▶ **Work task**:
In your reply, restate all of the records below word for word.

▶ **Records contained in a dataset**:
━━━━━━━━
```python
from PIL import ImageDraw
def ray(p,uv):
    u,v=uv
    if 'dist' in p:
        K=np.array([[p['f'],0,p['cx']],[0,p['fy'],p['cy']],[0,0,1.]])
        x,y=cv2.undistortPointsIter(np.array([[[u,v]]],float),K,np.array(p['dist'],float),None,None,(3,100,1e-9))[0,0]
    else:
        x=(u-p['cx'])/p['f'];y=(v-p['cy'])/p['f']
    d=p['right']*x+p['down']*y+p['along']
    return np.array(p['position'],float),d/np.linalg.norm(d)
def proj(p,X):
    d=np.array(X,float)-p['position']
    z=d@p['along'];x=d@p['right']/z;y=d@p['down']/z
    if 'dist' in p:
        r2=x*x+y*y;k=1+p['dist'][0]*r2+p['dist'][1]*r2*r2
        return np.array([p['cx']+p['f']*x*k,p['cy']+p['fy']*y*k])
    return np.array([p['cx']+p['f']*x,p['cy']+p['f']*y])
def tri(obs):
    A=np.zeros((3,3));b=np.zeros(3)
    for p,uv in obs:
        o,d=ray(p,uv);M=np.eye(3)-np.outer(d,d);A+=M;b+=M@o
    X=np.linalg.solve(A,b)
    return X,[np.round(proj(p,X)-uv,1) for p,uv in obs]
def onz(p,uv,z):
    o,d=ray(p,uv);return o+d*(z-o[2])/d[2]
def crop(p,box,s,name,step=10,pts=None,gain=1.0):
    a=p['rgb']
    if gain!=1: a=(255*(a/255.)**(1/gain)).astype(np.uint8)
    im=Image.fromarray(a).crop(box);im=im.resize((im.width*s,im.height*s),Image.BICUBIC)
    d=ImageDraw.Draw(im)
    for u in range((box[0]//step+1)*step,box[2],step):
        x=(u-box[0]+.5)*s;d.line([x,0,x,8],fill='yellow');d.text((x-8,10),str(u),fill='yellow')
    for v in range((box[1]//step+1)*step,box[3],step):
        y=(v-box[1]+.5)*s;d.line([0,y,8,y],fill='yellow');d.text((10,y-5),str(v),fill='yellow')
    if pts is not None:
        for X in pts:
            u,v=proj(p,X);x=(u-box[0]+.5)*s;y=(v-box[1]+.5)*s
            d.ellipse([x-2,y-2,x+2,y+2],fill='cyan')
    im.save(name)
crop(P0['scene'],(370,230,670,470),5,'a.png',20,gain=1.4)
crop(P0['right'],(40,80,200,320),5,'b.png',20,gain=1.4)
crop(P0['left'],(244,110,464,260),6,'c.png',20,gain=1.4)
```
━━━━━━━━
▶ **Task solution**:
```python
from PIL import ImageDraw
def ray(p,uv):
    u,v=uv
    if 'dist' in p:
        K=np.array([[p['f'],0,p['cx']],[0,p['fy'],p['cy']],[0,0,1.]])
        x,y=cv2.undistortPointsIter(np.array([[[u,v]]],float),K,np.array(p['dist'],float),None,None,(3,100,1e-9))[0,0]
    else:
        x=(u-p['cx'])/p['f'];y=(v-p['cy'])/p['f']
    d=p['right']*x+p['down']*y+p['along']
    return np.array(p['position'],float),d/np.linalg.norm(d)
def proj(p,X):
    d=np.array(X,float)-p['position']
    z=d@p['along'];x=d@p['right']/z;y=d@p['down']/z
    if 'dist' in p:
        r2=x*x+y*y;k=1+p['dist'][0]*r2+p['dist'][1]*r2*r2
        return np.array([p['cx']+p['f']*x*k,p['cy']+p['fy']*y*k])
    return np.array([p['cx']+p['f']*x,p['cy']+p['f']*y])
def tri(obs):
    A=np.zeros((3,3));b=np.zeros(3)
    for p,uv in obs:
        o,d=ray(p,uv);M=np.eye(3)-np.outer(d,d);A+=M;b+=M@o
    X=np.linalg.solve(A,b)
    return X,[np.round(proj(p,X)-uv,1) for p,uv in obs]
def onz(p,uv,z):
    o,d=ray(p,uv);return o+d*(z-o[2])/d[2]
def crop(p,box,s,name,step=10,pts=None,gain=1.0):
    a=p['rgb']
    if gain!=1: a=(255*(a/255.)**(1/gain)).astype(np.uint8)
    im=Image.fromarray(a).crop(box);im=im.resize((im.width*s,im.height*s),Image.BICUBIC)
    d=ImageDraw.Draw(im)
    for u in range((box[0]//step+1)*step,box[2],step):
        x=(u-box[0]+.5)*s;d.line([x,0,x,8],fill='yellow');d.text((x-8,10),str(u),fill='yellow')
    for v in range((box[1]//step+1)*step,box[3],step):
        y=(v-box[1]+.5)*s;d.line([0,y,8,y],fill='yellow');d.text((10,y-5),str(v),fill='yellow')
    if pts is not None:
        for X in pts:
            u,v=proj(p,X);x=(u-box[0]+.5)*s;y=(v-box[1]+.5)*s
            d.ellipse([x-2,y-2,x+2,y+2],fill='cyan')
    im.save(name)
crop(P0['scene'],(370,230,670,470),5,'a.png',20,gain=1.4)
crop(P0['right'],(40,80,200,320),5,'b.png',20,gain=1.4)
crop(P0['left'],(244,110,464,260),6,'c.png',20,gain=1.4)
```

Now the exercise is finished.